Replying to his assistant, Cooper said, "We have time. If you're all too lazy, I'll rig it myself."
He hadn't eaten since daybreak. They had been down here in the rushes, a mile from the city limits, struggling with these driftwood torpedoes the entire day. They had not been successful even once, and Cooper knew why. The concept was wrong.
A wood cradle, newly designed within the department, held a metal canister of powder with a small opening in its domed lid. Into the opening went an impact-type percussion fuse. Cradle and canister were painted grayish brown, like the pieces of Atlantic driftwood to which they were lashed. The problem was, the movement of the driftwood in the river current — and therefore on a harbor tide — was uncontrollable. The experimenters found the wrong end of the torpedo bumping against the test target: three barrels anchored in midstream with enough open water on either side for barges and small steam sloops to pass.
To be correct about it, not all of the driftwood torpedoes had even reached the target. By Cooper's count, it was five out of two dozen launched. All had failed to detonate because the fuse and canister were on the side opposite that which struck the barrels.
As Cooper started to work, Chickering exploded. "Mr. Main, I must protest. You've worked us like field bucks all day, and now you want us to continue when we can scarcely see what we're doing."
"Indeed I do," Cooper said, his body a black reed against the red sky. "This is wartime, Mr. Chickering. If you don't care for the hours or the working conditions, submit your resignation and go back to Charleston."

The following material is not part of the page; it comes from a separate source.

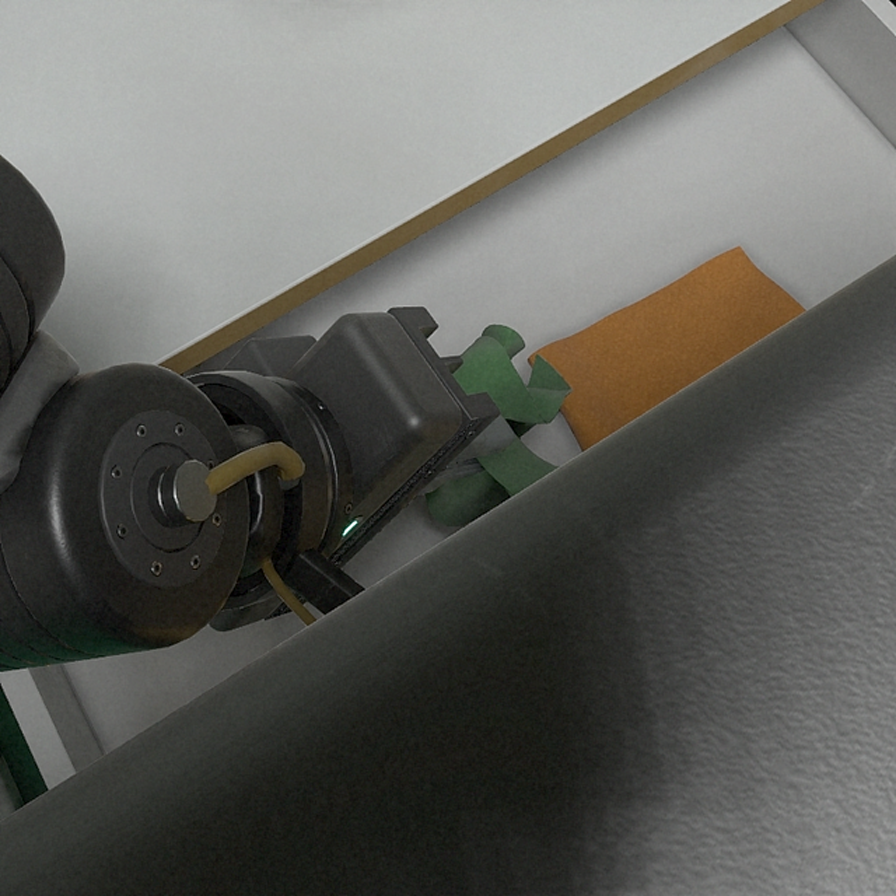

Lucius Chickering glowered at his superior. Cooper Main intimidated and annoyed him. He was a Palmetto State man who acted more like a Yankee. He slopped around in mud and water as if appearances didn't matter. While the others stood by, Cooper carefully screwed the detonator plug into the canister fuse. His trousers and shirt sleeves soaking wet, he launched the driftwood torpedo and watched it turn aimlessly in the water. Five minutes later a flash of flame marked its detonation against the far bank. It had sailed past the target with twenty feet to spare.

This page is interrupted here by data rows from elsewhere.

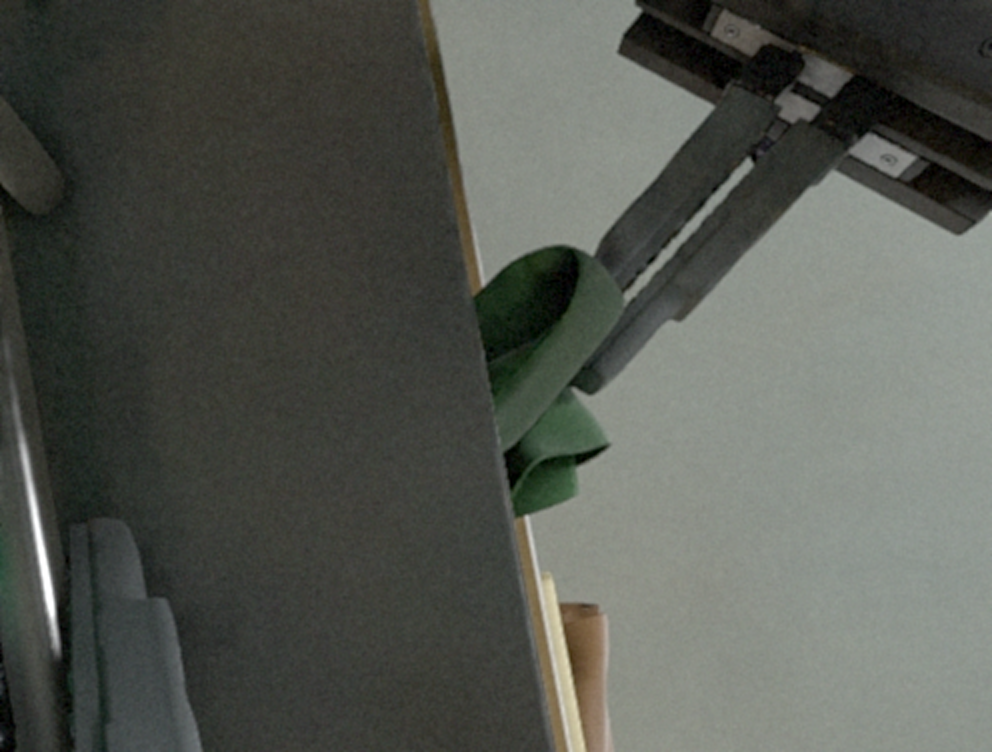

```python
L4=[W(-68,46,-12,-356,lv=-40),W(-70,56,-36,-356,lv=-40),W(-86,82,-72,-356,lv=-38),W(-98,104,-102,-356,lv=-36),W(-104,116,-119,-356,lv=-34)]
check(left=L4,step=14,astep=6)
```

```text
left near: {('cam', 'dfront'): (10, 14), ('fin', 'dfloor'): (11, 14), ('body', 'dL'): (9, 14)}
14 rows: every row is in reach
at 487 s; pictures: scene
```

Curtly, Cooper said to one of the helpers, "Row out there and tow the barrels in. You" — to the other helper — "load the tools in the wagon." Muttering, the helper picked up a long crosscut saw, which hummed a sad note.

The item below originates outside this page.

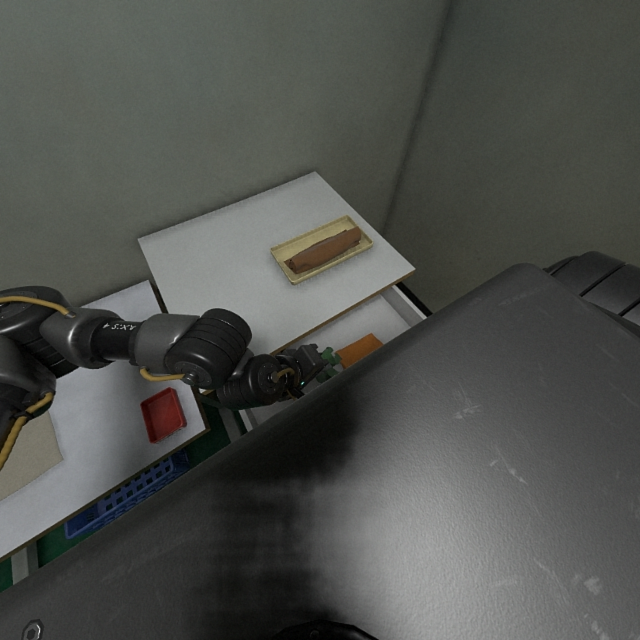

The sun was down, starlight shone, frogs croaked in the sweet Virginia night. The helper grumbled and swore, sneezed again, then said to Chickering, "I'll tell Mallory the design's a failure, like the raft torpedo before it and the keg torpedo before that."
"Sir, with all respect" — having exploded, Chickering was calmer now — "why do we keep on with these fruitless experiments? Our work is so peculiar, we're the butt of jokes in every other department."
"Be thankful, Lucius. Snide remarks will never wound you the way bullets do."
Chickering colored at the suggestion that he might be happy to avoid hazardous duty. But he said nothing because Main's authority was not to be questioned; he and Mallory were close as two peas. Still, more than one person whispered that the new man was unbalanced. Something to do with his son drowning on the voyage from Nassau to Wilmington.